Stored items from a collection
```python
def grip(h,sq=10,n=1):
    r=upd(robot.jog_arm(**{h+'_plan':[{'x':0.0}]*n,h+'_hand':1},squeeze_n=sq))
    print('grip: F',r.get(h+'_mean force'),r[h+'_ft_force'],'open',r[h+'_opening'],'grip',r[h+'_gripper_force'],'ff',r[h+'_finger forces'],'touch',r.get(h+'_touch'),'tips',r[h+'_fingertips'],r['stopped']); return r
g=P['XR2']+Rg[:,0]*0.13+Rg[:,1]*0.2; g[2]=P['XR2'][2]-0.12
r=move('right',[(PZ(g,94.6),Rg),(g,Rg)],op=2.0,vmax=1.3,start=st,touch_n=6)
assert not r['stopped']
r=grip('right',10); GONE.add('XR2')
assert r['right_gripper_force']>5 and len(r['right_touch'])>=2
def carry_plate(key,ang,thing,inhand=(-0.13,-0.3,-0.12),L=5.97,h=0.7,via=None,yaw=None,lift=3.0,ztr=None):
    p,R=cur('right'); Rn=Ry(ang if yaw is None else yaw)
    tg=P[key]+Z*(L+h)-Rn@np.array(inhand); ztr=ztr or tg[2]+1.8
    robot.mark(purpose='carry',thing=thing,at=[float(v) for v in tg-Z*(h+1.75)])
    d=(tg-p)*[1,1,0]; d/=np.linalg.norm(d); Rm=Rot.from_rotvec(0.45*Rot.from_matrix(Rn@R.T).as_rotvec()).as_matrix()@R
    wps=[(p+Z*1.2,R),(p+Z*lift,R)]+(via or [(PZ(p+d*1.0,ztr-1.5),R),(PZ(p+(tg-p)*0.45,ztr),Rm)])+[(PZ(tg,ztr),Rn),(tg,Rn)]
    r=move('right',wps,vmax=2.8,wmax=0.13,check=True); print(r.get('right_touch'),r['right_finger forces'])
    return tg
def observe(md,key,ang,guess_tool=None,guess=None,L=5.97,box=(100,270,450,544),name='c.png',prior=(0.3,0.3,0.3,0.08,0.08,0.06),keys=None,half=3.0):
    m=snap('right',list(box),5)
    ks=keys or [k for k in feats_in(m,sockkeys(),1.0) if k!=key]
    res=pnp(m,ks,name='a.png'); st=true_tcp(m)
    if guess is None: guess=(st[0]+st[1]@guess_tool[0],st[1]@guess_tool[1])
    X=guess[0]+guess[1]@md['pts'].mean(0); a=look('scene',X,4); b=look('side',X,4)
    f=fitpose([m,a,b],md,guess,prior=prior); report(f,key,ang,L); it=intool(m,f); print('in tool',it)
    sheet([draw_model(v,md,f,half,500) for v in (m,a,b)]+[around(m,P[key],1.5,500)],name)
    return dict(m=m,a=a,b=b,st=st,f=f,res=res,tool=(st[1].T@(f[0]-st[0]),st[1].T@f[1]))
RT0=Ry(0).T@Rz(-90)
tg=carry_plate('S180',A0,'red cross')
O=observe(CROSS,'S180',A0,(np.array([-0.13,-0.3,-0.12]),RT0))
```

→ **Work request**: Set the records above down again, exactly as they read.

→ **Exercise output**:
```python
def grip(h,sq=10,n=1):
    r=upd(robot.jog_arm(**{h+'_plan':[{'x':0.0}]*n,h+'_hand':1},squeeze_n=sq))
    print('grip: F',r.get(h+'_mean force'),r[h+'_ft_force'],'open',r[h+'_opening'],'grip',r[h+'_gripper_force'],'ff',r[h+'_finger forces'],'touch',r.get(h+'_touch'),'tips',r[h+'_fingertips'],r['stopped']); return r
g=P['XR2']+Rg[:,0]*0.13+Rg[:,1]*0.2; g[2]=P['XR2'][2]-0.12
r=move('right',[(PZ(g,94.6),Rg),(g,Rg)],op=2.0,vmax=1.3,start=st,touch_n=6)
assert not r['stopped']
r=grip('right',10); GONE.add('XR2')
assert r['right_gripper_force']>5 and len(r['right_touch'])>=2
def carry_plate(key,ang,thing,inhand=(-0.13,-0.3,-0.12),L=5.97,h=0.7,via=None,yaw=None,lift=3.0,ztr=None):
    p,R=cur('right'); Rn=Ry(ang if yaw is None else yaw)
    tg=P[key]+Z*(L+h)-Rn@np.array(inhand); ztr=ztr or tg[2]+1.8
    robot.mark(purpose='carry',thing=thing,at=[float(v) for v in tg-Z*(h+1.75)])
    d=(tg-p)*[1,1,0]; d/=np.linalg.norm(d); Rm=Rot.from_rotvec(0.45*Rot.from_matrix(Rn@R.T).as_rotvec()).as_matrix()@R
    wps=[(p+Z*1.2,R),(p+Z*lift,R)]+(via or [(PZ(p+d*1.0,ztr-1.5),R),(PZ(p+(tg-p)*0.45,ztr),Rm)])+[(PZ(tg,ztr),Rn),(tg,Rn)]
    r=move('right',wps,vmax=2.8,wmax=0.13,check=True); print(r.get('right_touch'),r['right_finger forces'])
    return tg
def observe(md,key,ang,guess_tool=None,guess=None,L=5.97,box=(100,270,450,544),name='c.png',prior=(0.3,0.3,0.3,0.08,0.08,0.06),keys=None,half=3.0):
    m=snap('right',list(box),5)
    ks=keys or [k for k in feats_in(m,sockkeys(),1.0) if k!=key]
    res=pnp(m,ks,name='a.png'); st=true_tcp(m)
    if guess is None: guess=(st[0]+st[1]@guess_tool[0],st[1]@guess_tool[1])
    X=guess[0]+guess[1]@md['pts'].mean(0); a=look('scene',X,4); b=look('side',X,4)
    f=fitpose([m,a,b],md,guess,prior=prior); report(f,key,ang,L); it=intool(m,f); print('in tool',it)
    sheet([draw_model(v,md,f,half,500) for v in (m,a,b)]+[around(m,P[key],1.5,500)],name)
    return dict(m=m,a=a,b=b,st=st,f=f,res=res,tool=(st[1].T@(f[0]-st[0]),st[1].T@f[1]))
RT0=Ry(0).T@Rz(-90)
tg=carry_plate('S180',A0,'red cross')
O=observe(CROSS,'S180',A0,(np.array([-0.13,-0.3,-0.12]),RT0))
```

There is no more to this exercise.